TGF-β Pathway Inhibition Improves Hematopoietic Deficiency and Immune Imbalance By Repairing Endothelial Progenitor Cell Function in Aplastic Anemia

Background: Aplastic anemia(AA), one of bone marrow(BM) failure syndromes, is a rare and life-threatening disease. However, the pathogenesis of AA remains to be elucidated and therapeutic strategies need to be further established. Our recent studies reported the dysfunction of BM endothelial progenitor cells(EPCs), one of critical components in BM microenvironment, are involved in hematopoiesis defect and immune imbalance in hematopietic dysfunction-related diseases, including AA(2016Blood, 2022Haematologica, 2022BMC Med, 2023Sci China Life Sci). Therefore, unveiling the mechanism underlying BM EPC dysfunction may provide a potential target for alleviating AA. Hyperactive TGF-β signaling is reported to inhibit the proliferation of hematopoietic stem cells(HSCs) and lead to BM failure in mice, while TGF-β inhibition promotes hematopoietic recovery. Latest studies indicate one of TGF-β signaling inhibitors, luspatercept, promotes erythroid maturation in patients with myelodysplastic neoplasms and β-thalassaemia. However, whether TGF-β inhibition could restore hematopoiesis and immune status via repairing BM EPCs, and therefore provide a potential therapeutic option for AA patients remain to be elucidated.

Aims: To investigate whether TGF-β signaling is activated in BM EPCs of AA patients compared with healthy controls(HCs). Moreover, to explore whether activation of TGF-β signaling in EPCs impairs their biological functions in regulating homeostasis of HSC and T cell differentiation. Finally, to determine whether TGF-β inhibition could restore their multi-lineage hematopoiesis and immune balance via repairing BM EPCs in AA.

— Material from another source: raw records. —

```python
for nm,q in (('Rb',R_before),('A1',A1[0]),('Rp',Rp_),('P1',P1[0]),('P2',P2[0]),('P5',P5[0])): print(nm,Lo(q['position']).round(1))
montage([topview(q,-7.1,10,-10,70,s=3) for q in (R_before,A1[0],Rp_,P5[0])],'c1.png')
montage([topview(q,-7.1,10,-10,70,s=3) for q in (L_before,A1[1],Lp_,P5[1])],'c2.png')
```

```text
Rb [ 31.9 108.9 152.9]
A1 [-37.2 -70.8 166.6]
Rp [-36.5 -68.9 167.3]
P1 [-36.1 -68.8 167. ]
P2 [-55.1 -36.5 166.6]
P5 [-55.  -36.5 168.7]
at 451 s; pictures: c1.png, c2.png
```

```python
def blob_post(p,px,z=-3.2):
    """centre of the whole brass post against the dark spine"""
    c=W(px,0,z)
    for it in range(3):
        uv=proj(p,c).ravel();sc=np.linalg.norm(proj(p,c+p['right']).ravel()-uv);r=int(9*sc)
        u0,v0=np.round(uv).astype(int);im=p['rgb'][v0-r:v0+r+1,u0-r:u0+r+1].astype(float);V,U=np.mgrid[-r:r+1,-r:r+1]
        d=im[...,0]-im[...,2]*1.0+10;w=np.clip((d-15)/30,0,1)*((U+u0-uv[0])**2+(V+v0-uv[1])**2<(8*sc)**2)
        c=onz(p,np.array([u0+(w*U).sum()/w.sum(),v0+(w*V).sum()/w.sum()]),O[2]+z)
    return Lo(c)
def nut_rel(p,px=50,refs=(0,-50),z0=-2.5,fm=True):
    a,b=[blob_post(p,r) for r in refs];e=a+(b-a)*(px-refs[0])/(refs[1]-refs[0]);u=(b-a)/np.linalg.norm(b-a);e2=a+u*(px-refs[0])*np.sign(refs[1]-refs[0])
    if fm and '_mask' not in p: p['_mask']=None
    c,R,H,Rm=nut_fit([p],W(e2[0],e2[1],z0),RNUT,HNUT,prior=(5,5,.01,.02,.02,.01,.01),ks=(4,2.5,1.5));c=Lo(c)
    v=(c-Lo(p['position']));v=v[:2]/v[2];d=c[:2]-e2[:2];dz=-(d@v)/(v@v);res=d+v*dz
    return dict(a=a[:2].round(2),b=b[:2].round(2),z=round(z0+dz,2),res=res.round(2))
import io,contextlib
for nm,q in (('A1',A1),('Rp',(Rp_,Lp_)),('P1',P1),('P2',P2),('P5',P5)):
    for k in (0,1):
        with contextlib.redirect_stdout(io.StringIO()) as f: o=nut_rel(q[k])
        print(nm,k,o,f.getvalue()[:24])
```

Methods: A prospective case-control study enrolled AA patients and their age-matched HCs to compare the expression levels of TGF-β1 and TGF-βRI using flow cytometry. BM EPC functions were evaluated by proliferation, apoptosis, migration and tube formation assays. Direct-coculture systems of EPCs and CD34⁺ or CD3⁺ cells were used to examine the hematopoiesis-supporting and immune regulation capacity of EPCs, respectively. An impaired EPC model derived from HCs induced by TGF-β1 and a classical AA mice model were established to further validate the role of TGF-β signaling in regulating hematopoiesis and immunological status in vitro and in vivo. Finally, RNA-seq analysis and qRT-PCR were performed to validate previous findings.

Results: Compared to HCs, decreased and dysfunctional EPCs with hyperactive TGF-β signaling, which are characterized as decreased double stained cell numbers, reduced angiogenesis and migration capacities, higher apoptosis ratio, impaired HSC-supporting ability and imbalanced T cell differentiation-supporting ability, were observed in AA patients, which could be improved by TGF-β inhibition. Consistently, the same findings were observed in an impaired EPC model triggered by TGF-β1 in vitro. Furthermore, AA mice presented the damage in BM endothelial cells with activated TGF-β signaling, whereas TGF-β inhibition restored hematopoietic defect and rebalanced T cell subsets via repairing endothelial cells, thus contributing to a better performance in peripheral blood including increased erythroid and megakaryocytic lineages. Mechanismly, RNA-seq and qRT-PCR analysis further validated TGF-β signaling is involved in BM EPC dysfunction in AA patients.

Summary/Conclusion: We found for the first time that dysfunctional BM EPCs with hyperactive TGF-β signaling are involved in AA, whereas inhibition of TGF-β could promote multi-lineage hematopoiesis recovery and immune balance in AA via repairing dysfunctional EPCs. Our study suggests TGF-β inhibitors, including luspatercept, might be a potential therapeutic strategy for AA patients, which provides a rationale for further clinical trials in AA patients to validate our preliminary findings in the future.